Self-employed or Freelance Worker Visa
To obtain a self-employed work visa, you should initially obtain a residence and self-employed work permit. After getting these two important documents, you can further your procedure of applying for a self-employed work visa.
Here are some of the requirements you should meet for a self-employed work visa:
- Fill in the national visa application form. Upon completing it, do not forget to sign.
- Photograph. A recent passport-size color photograph taken against a light background.
- Valid passport. The original and a photocopy of the passport page or pages containing biometric data. The passport must be valid for at least four months and have two blank pages.
- Criminal record check certificate. Applicants of legal age must submit both the original and a copy of their country or countries of residence’s criminal record check certificate(s) for the previous 5 years.
- Medical certificate. Original and a copy of a medical certificate certifying that the applicant is free of any disease that could have serious health consequences for public health, as defined by the 2005 International Health Regulations.
- Proof of residence in the consular district.

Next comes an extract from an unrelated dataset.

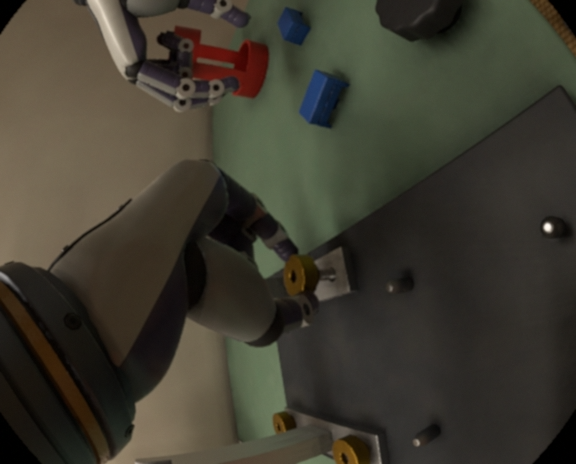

A student must submit proof that they are attending classes, in person, in the consular district, or that they are a legal resident of the consular district.

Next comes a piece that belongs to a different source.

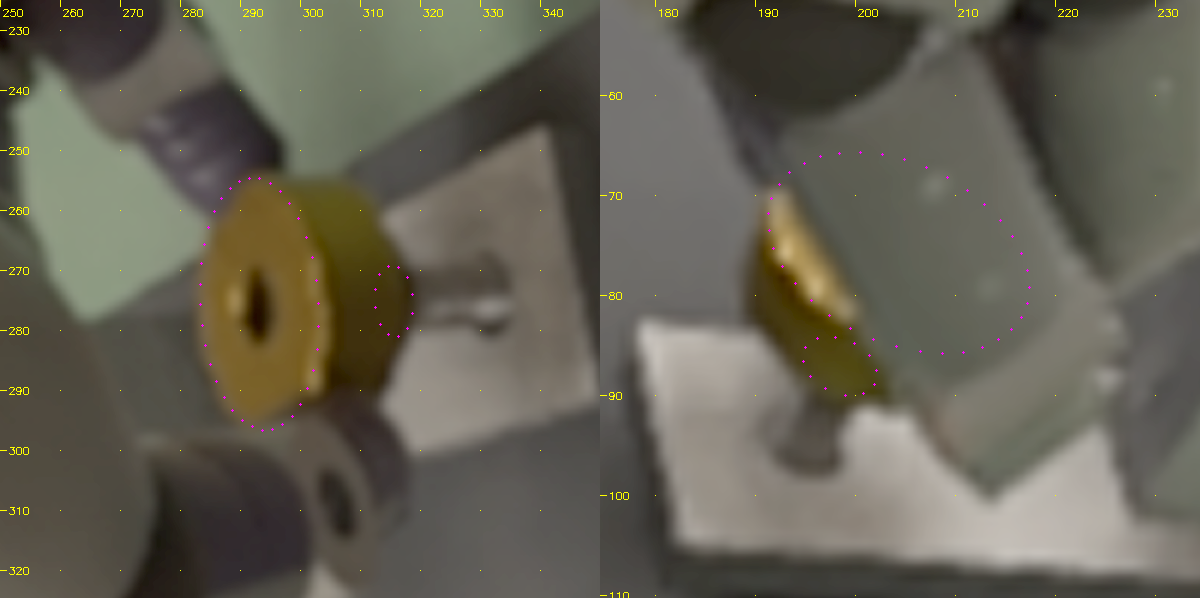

- Proof of the representative’s identity and capacity. In case of foreign documents, you should legalize or apostille and, if applicable, translate them into Spanish.

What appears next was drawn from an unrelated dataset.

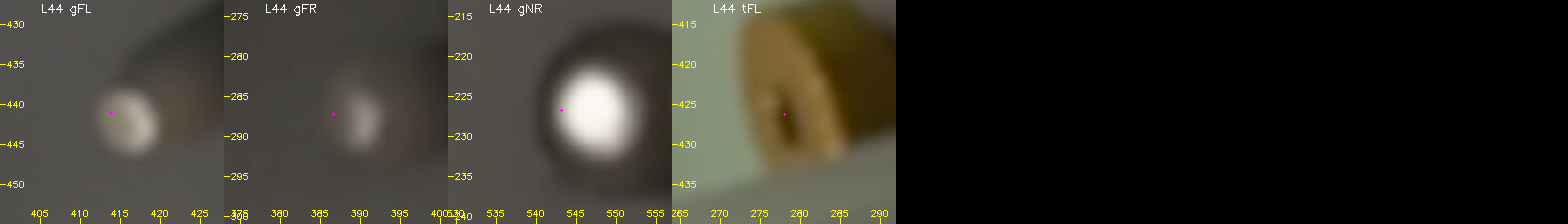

- Payment of the visa fee. The visa fee is 80 euros. However, the price might change for some nationalities, and you can consult the Consular Office to get a more precise answer.
EU Blue Card
People who spent at least 3 years completing a higher education qualification can apply for an EU Blue Card, which allows them to work as skilled professionals. Professionals with a minimum of five years of high-level experience are also eligible. An employer submits your application on your behalf once you receive a job offer. For you to get the EU Blue Card, your work contract should include a salary that is at least 50% more than the average wage in Spain or at least 20% more if your job position and skills are in demand. After you get the card, you need to apply for a visa at the Spanish embassy. You can renew the blue card as long as you meet the conditions.
With this type of visa, you can start a business and get a Spanish residency. Entrepreneur visa requires strictly followed steps since the government is much more selective regarding Entrepreneur Visa applications. They only accept projects with strong growth potential, which are innovative, and include a significant technological component. To renew this permit, you must demonstrate that the business is performing as planned in the business plan for the next three years.
Finding a Job in Spain Tips
There are a lot of informal routes to find jobs in Spain, such as word-of-mouth, networking, and speculative applications. Especially the last one, in which you can submit your job application regardless of advertised vacancies. However, there are many other ways that lead to job opportunities; you just need to be proactive, seek opportunities, and network. Sectors where you’re most likely to find opportunities include the services sector, IT, engineering, finance, and healthcare.
Here are some tips on how to find jobs in Spain:
- Look up job websites in Spain. You can find jobs in Spain on various job websites, including specialized websites for different professions.
- Networking in Spain. Try to create a healthy network with people, as many jobs aren’t advertised openly in Spain. Word of mouth or personal contacts are two of the best ways to find employment.
- Check recruitment agencies and job opportunities published in newspapers. Is it always a good idea to search for agencies on Sistema Nacional de Empleo.
- Always count on teaching jobs in Spain. You can find lots of opportunities for teaching English in Spain. Because there is such a high demand for English teachers in Spain, jobs are plentiful, whether in a small town in Andalucia or a large city like Madrid. However, remember that holding a TEFL qualification will always bring you better job opportunities.